Она не знала, куда он привез ее и где они находились… Комната, вся устланная пушистыми восточными коврами, живо, явственно напомнила ей ту, в которой она без ропота и слез отдалась этому человеку. Голубой фонарь мягким, приятным светом заливал ее… И от этого света лицо князя казалось еще бледнее и красивее.
Он опустил поверх синих штор еще тяжелые плюшевые портьеры… Звуки с улицы стали теперь едва доноситься до них. Тяжелая малиновая ткань заслонила их от всего мира.
— Моя! — повторил еще раз Гарин, — теперь моя на всю жизнь! Только смерть разлучит нас с тобой!
— Да, смерть! — ответила Лика и улыбнулась (это была дивная, робкая улыбка, которою улыбаются люди, очутившиеся у преддверия вечности) и протянула ему руки.
Красивое, бледное лицо князя очутилось подле нее.
Душа Лики наполнилась блаженством. Она чувствовала что-то новое и необъяснимое внутри себя. Женщина, влюбленная без границ, беспомощный ребенок, обожающий свой кумир, исчезли в ней… Она не чувствовала даже собственного тела и его инстинктов. Князь как бы перестал быть для нее мужчиной, о котором она бессознательно для себя самой мечтала посреди долгих томительных ночей. Все исчезло — и страсть, и муки, и плотское влечение, и страдания, и страх. Все кануло бесследно в лету забвения. Одна любовь расцветала гигантски быстрым расцветом и наполняла все фибры ее ожившего, точно вновь пробудившегося существа.
— Моя! — произнес еще раз князь Гарин и прижал ее к своему сердцу.
— Да, твоя! — эхом отозвалась Лика.
Муж, совесть, долг, обязанность — все было забыто… Там, за тяжелой малиновой портьерой, кипела и бурлила жизнь, но ей было все равно до всего мира, до всего огромного, клокочущего и пенящего мира, все равно до времени… до жизни, до людей… В этой восточной комнате заключалось все ее счастье, ее утерянное и вновь обретенное счастье… В ней жила ее жизнь… Вне этой комнаты не было существования.
Теперь они молча, не говоря ни слова, тесно прижавшись один к другому, сидели на широкой турецкой тахте. Руки князя обвивали ее до боли крепко до боли сильно. Но она не противилась им. Эта боль была ей сладка, как наслаждение. Сама смерть так, вместе с ним рядом, являлась для нее чудной, пленительной сказкой. Чем-то неземным веяло на них от этой случайной встречи, от нового внезапного их соединения.
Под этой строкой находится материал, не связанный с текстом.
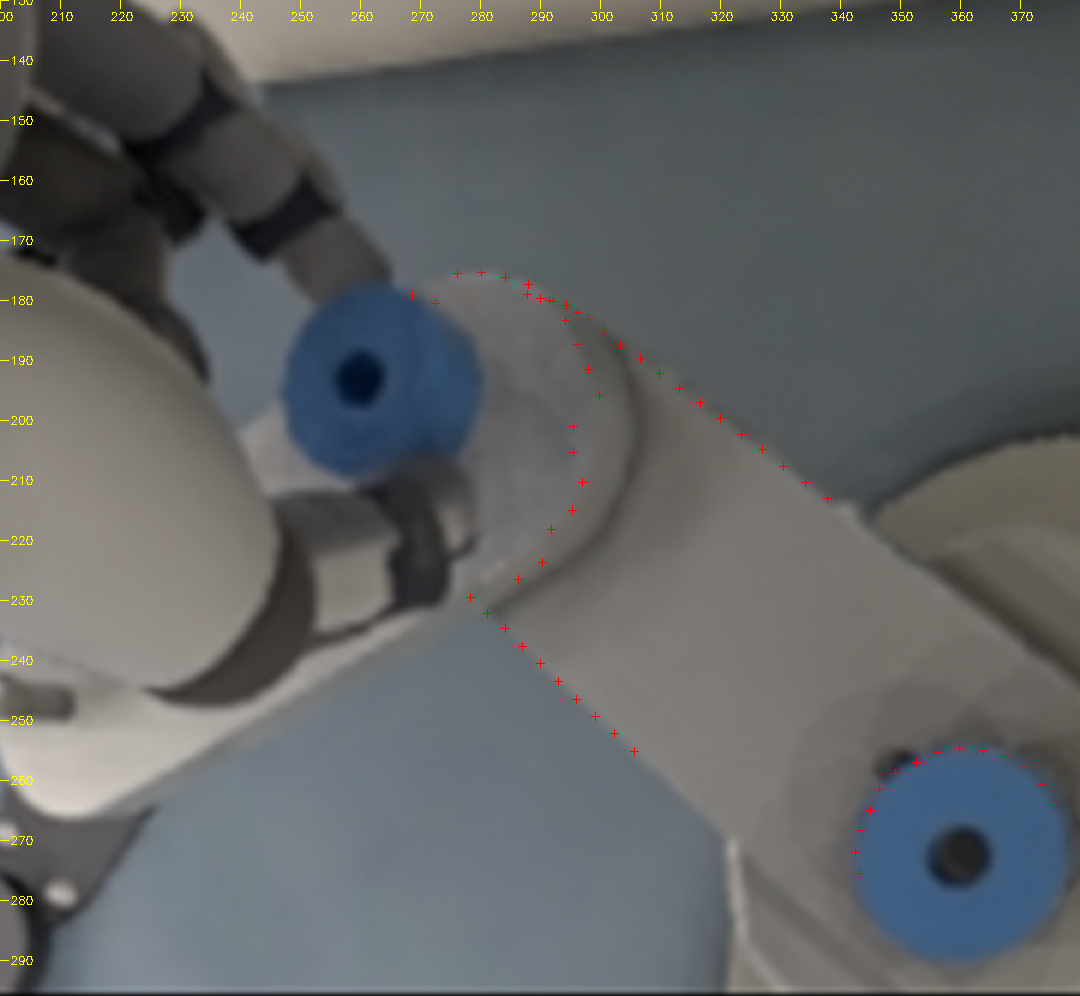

Они не расспрашивали друг друга, не говорили ни о чем. Часы бежали, а они сидели все так, тесно обнявшись, почти слившись в одно целое, потеряв всякое представление о времени, о часах… Они были одни со своим чувством, и им было хорошо, как хорошо бывает лишь одним богам, победившим бессмертие.
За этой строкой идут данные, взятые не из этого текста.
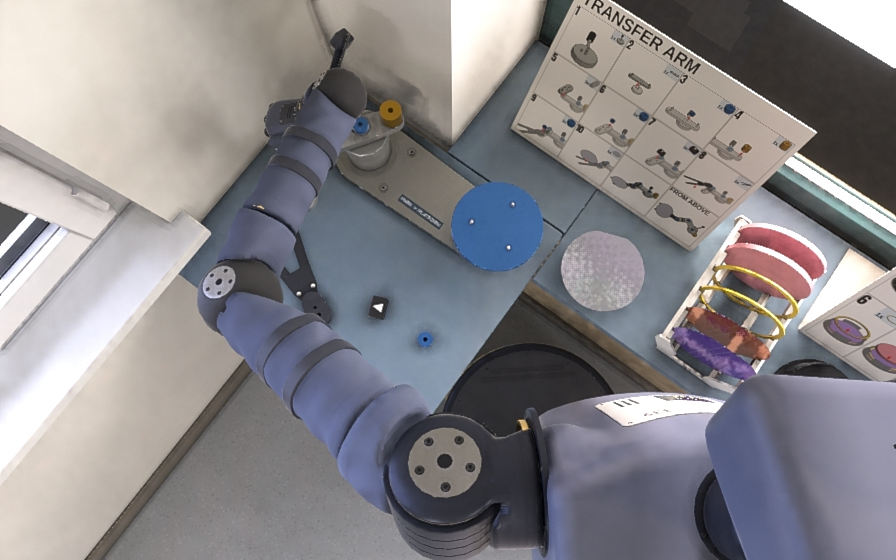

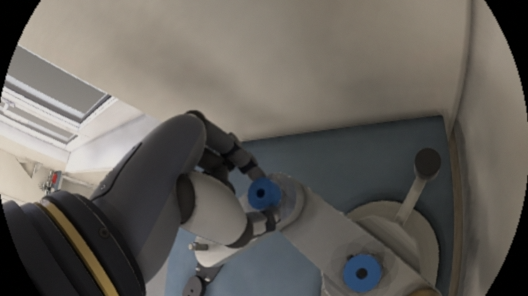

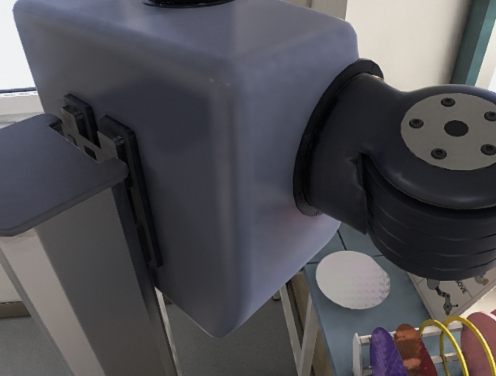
— Я не чувствую тебя, — прошептал, наконец, князь, первый нарушив молчание после долгой паузы, длившейся целые часы, — ты должна принадлежать мне, как прежде! А то я боюсь, что тебя вырвут от меня, как тогда, моя родная, счастье мое!
— Это невозможно! Мы умрем с тобою, — возразила Лика, — умрем или преодолеем все.
— Я хотел бы улететь с тобою… Как жаль, что у меня нет крыльев, счастье мое! — и он еще сильнее, еще теснее сжал ее в своих объятиях. — Теперь ты моя и ничья больше! — вырвалось у него сильно и мощно из груди.